Каков период! На каком языке написан он?!. И таким-то небывалым на земном шаре диалектом написана вся книжка г. Павлова! В философских своих требованиях, которых таинственный смысл непроницаемее элевзинских таинств, г. Павлов говорит между прочим:
Да и невозможно ожидать, по части наук, превосходных и полезных книг дотоле, пока не переменится дух светской философии, принимающей всё то, что льстит чувству и игре воображения: читать повести и романы, плоды пылкого воображения, есть общая мода и общее мнение, а книги истинно глубокие и сухие, по их суждению (?) и предмету, относящиеся к науке и драгоценным познаниям природы, остаются и в удел ученым и людям, одаренным деятельным духом. (Стр. 13—14).
На это заметим г. Павлову, во-первых, что во Франции в ужасном ходу повести и романы, ‘плоды пылкого воображения’, но что это не помешало б там процветанию точных наук более, чем в какой-нибудь другой стране, во-вторых, что люди, подобные Бюффону, Кювье, Жоффруа де Сент-Илеру, Араго, умели сделать свой предмет нисколько не сухим, а только глубоким, в-третьих, что г.

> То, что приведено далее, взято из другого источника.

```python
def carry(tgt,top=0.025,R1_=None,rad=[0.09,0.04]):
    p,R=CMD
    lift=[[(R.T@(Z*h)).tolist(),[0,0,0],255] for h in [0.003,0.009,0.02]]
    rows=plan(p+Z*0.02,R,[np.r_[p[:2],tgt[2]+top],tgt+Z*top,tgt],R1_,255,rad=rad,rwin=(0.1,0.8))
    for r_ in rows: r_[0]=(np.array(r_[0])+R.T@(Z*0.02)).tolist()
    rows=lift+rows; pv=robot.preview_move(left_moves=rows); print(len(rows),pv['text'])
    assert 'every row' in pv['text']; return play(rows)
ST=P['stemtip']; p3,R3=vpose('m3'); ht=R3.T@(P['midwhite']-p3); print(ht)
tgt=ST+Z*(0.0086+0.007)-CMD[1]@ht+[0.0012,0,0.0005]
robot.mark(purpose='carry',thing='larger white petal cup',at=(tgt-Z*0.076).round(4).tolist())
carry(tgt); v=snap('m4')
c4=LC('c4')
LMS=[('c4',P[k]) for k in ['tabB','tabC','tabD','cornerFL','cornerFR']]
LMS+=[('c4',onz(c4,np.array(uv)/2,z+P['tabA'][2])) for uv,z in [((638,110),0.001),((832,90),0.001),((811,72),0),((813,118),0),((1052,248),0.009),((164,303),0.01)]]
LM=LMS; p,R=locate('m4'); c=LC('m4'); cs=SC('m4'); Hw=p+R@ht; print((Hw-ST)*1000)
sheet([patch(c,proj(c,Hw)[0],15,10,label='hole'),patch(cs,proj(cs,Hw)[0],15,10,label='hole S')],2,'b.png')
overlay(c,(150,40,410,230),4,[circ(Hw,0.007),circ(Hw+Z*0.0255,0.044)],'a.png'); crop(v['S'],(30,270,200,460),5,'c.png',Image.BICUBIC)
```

Павлову не мешало бы позаняться чтением повестей и романов, ‘плодов пылкого воображения’, для того, чтоб попривыкнуть к совершенно неизвестному для него русскому языку и научиться грамотно и со смыслом писать по-русски, в-четвертых, что не философия предшествует точным наукам и вообще всякому фактическому ведению, но точные науки должны служить предуготовительными знаниями для изучения философии и что если ‘бедные жители нашего отечества’ не имеют никакого понятия о первых началах космографии, то где же им понимать философские разглагольствования, которые к тому же и написаны невообразимо безграмотно и смысл которых, вероятно, остался тайною для самого ‘усердного сочинителя’?..
1. ‘Отеч. записки’ 1842, т. XXII, No 6 (ценз. разр. около 30/V), отд. VI, стр. 55—57. Без подписи.
2. Белинский имеет в виду басню ‘Пустынник и Медведь’.